Principais avaliações de clientes

Por Alysson Oliveira AVALIADOR TOP 50 em 3 de outubro de 2016
Formato: Capa comum
Talvez os romances um tanto macabros do início da carreira de Ian McEwan não dessem notícia de que ele seria, no século XXI, cronista das crises da Europa contemporânea – das narrativas (Atonement), políticas (Saturday), históricas (On Chesil Beach), ambientais (Solar) –, e seu mais novo romance, NUTSHELL, dá conta do presente – da era das imigrações, das fronteiras supostamente fluidas, da contenção de políticas de identidades, da União Europeia (e, por consequência, do Brexit).

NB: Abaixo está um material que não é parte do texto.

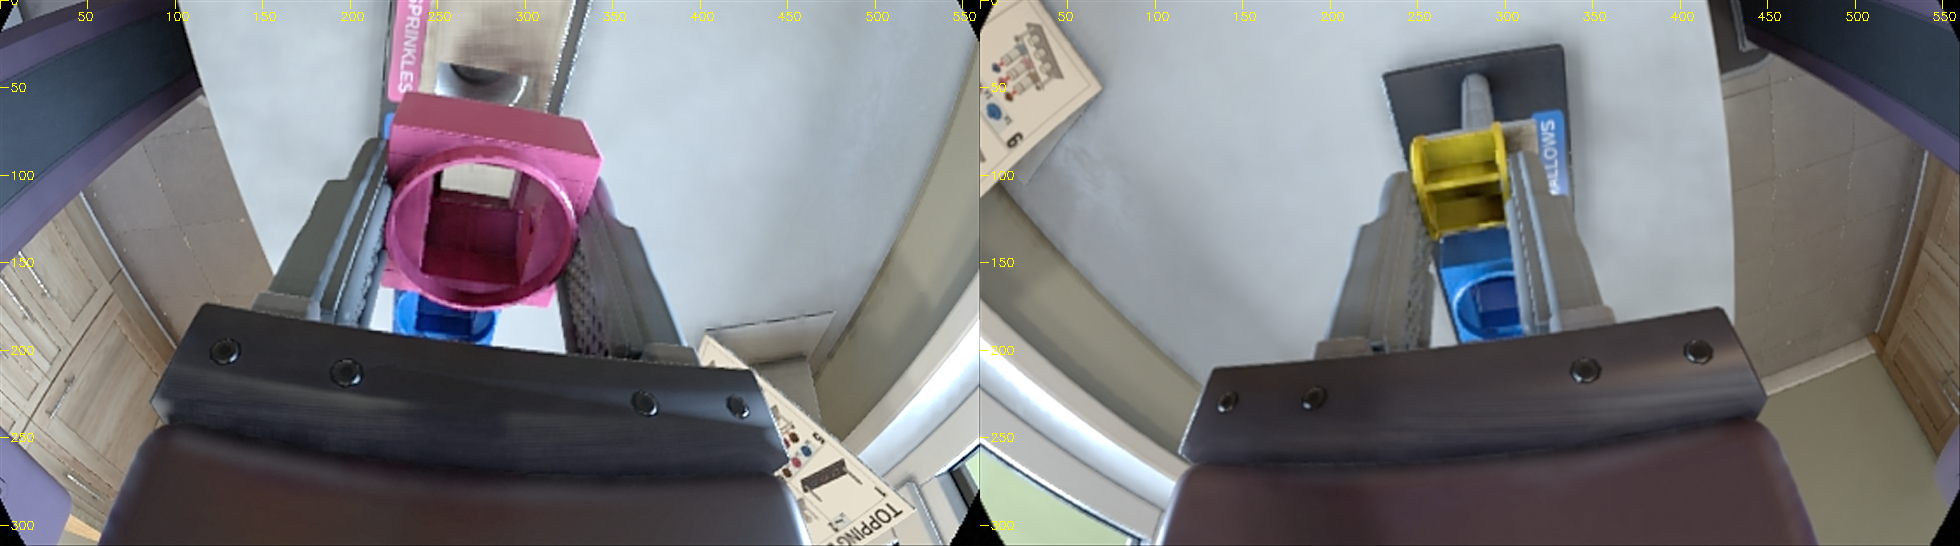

Narrado por um feto – no final do terceiro trimestre de gestação – ainda sem nome, o romance é uma releitura de Hamlet, o que já é apontado logo na epígrafe. Na sua existência intrauterina, ele acompanha o plano de sua mãe, Trudy, junto com o tio, Claude, de assassinar seu pai, poeta fracassado e editor quebrado, John. A formação do protagonista-narrador-feto é dada por acompanhar diálogos da mãe, programas de rádio e afins. Dotado de senso crítico, perspicácia e sagacidade, esse pequeno ser, embora muitas vezes subordinado aos interesses e possibilidades físicas da mãe, sabe o que quer, mesmo que muitas vezes não saiba como agir, ou nem possa agir como queria.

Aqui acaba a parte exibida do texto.